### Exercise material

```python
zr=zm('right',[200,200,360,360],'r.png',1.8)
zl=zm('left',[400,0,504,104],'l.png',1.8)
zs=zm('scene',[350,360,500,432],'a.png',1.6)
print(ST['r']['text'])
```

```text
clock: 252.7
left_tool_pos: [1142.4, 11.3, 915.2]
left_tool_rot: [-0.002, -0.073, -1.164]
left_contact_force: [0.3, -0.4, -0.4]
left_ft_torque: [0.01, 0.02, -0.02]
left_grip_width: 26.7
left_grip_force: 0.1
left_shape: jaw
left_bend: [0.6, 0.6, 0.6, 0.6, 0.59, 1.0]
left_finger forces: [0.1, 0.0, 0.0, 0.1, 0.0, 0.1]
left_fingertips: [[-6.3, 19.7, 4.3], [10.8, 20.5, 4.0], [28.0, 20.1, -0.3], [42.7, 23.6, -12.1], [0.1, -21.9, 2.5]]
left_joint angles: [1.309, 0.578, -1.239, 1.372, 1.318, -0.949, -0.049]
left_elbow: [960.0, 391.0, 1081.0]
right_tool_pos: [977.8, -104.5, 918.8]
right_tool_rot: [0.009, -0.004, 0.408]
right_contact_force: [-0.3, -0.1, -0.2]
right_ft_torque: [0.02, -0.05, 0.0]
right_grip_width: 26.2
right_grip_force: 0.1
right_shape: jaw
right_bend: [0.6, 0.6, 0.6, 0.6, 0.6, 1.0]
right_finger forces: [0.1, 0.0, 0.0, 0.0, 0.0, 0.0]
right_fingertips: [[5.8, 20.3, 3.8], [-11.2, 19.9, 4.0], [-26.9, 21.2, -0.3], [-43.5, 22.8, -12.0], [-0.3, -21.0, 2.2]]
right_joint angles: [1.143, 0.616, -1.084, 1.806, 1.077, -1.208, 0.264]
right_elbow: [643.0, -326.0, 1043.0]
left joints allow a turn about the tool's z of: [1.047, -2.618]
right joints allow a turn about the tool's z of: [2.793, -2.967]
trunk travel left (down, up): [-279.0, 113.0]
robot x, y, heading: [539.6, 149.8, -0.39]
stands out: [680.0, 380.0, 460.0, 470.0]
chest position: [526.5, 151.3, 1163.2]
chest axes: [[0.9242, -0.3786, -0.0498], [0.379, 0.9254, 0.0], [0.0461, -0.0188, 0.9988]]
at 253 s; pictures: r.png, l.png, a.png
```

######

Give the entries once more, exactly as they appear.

```python
zr=zm('right',[200,200,360,360],'r.png',1.8)
zl=zm('left',[400,0,504,104],'l.png',1.8)
zs=zm('scene',[350,360,500,432],'a.png',1.6)
print(ST['r']['text'])
```

```text
clock: 252.7
left_tool_pos: [1142.4, 11.3, 915.2]
left_tool_rot: [-0.002, -0.073, -1.164]
left_contact_force: [0.3, -0.4, -0.4]
left_ft_torque: [0.01, 0.02, -0.02]
left_grip_width: 26.7
left_grip_force: 0.1
left_shape: jaw
left_bend: [0.6, 0.6, 0.6, 0.6, 0.59, 1.0]
left_finger forces: [0.1, 0.0, 0.0, 0.1, 0.0, 0.1]
left_fingertips: [[-6.3, 19.7, 4.3], [10.8, 20.5, 4.0], [28.0, 20.1, -0.3], [42.7, 23.6, -12.1], [0.1, -21.9, 2.5]]
left_joint angles: [1.309, 0.578, -1.239, 1.372, 1.318, -0.949, -0.049]
left_elbow: [960.0, 391.0, 1081.0]
right_tool_pos: [977.8, -104.5, 918.8]
right_tool_rot: [0.009, -0.004, 0.408]
right_contact_force: [-0.3, -0.1, -0.2]
right_ft_torque: [0.02, -0.05, 0.0]
right_grip_width: 26.2
right_grip_force: 0.1
right_shape: jaw
right_bend: [0.6, 0.6, 0.6, 0.6, 0.6, 1.0]
right_finger forces: [0.1, 0.0, 0.0, 0.0, 0.0, 0.0]
right_fingertips: [[5.8, 20.3, 3.8], [-11.2, 19.9, 4.0], [-26.9, 21.2, -0.3], [-43.5, 22.8, -12.0], [-0.3, -21.0, 2.2]]
right_joint angles: [1.143, 0.616, -1.084, 1.806, 1.077, -1.208, 0.264]
right_elbow: [643.0, -326.0, 1043.0]
left joints allow a turn about the tool's z of: [1.047, -2.618]
right joints allow a turn about the tool's z of: [2.793, -2.967]
trunk travel left (down, up): [-279.0, 113.0]
robot x, y, heading: [539.6, 149.8, -0.39]
stands out: [680.0, 380.0, 460.0, 470.0]
chest position: [526.5, 151.3, 1163.2]
chest axes: [[0.9242, -0.3786, -0.0498], [0.379, 0.9254, 0.0], [0.0461, -0.0188, 0.9988]]
at 253 s; pictures: r.png, l.png, a.png
```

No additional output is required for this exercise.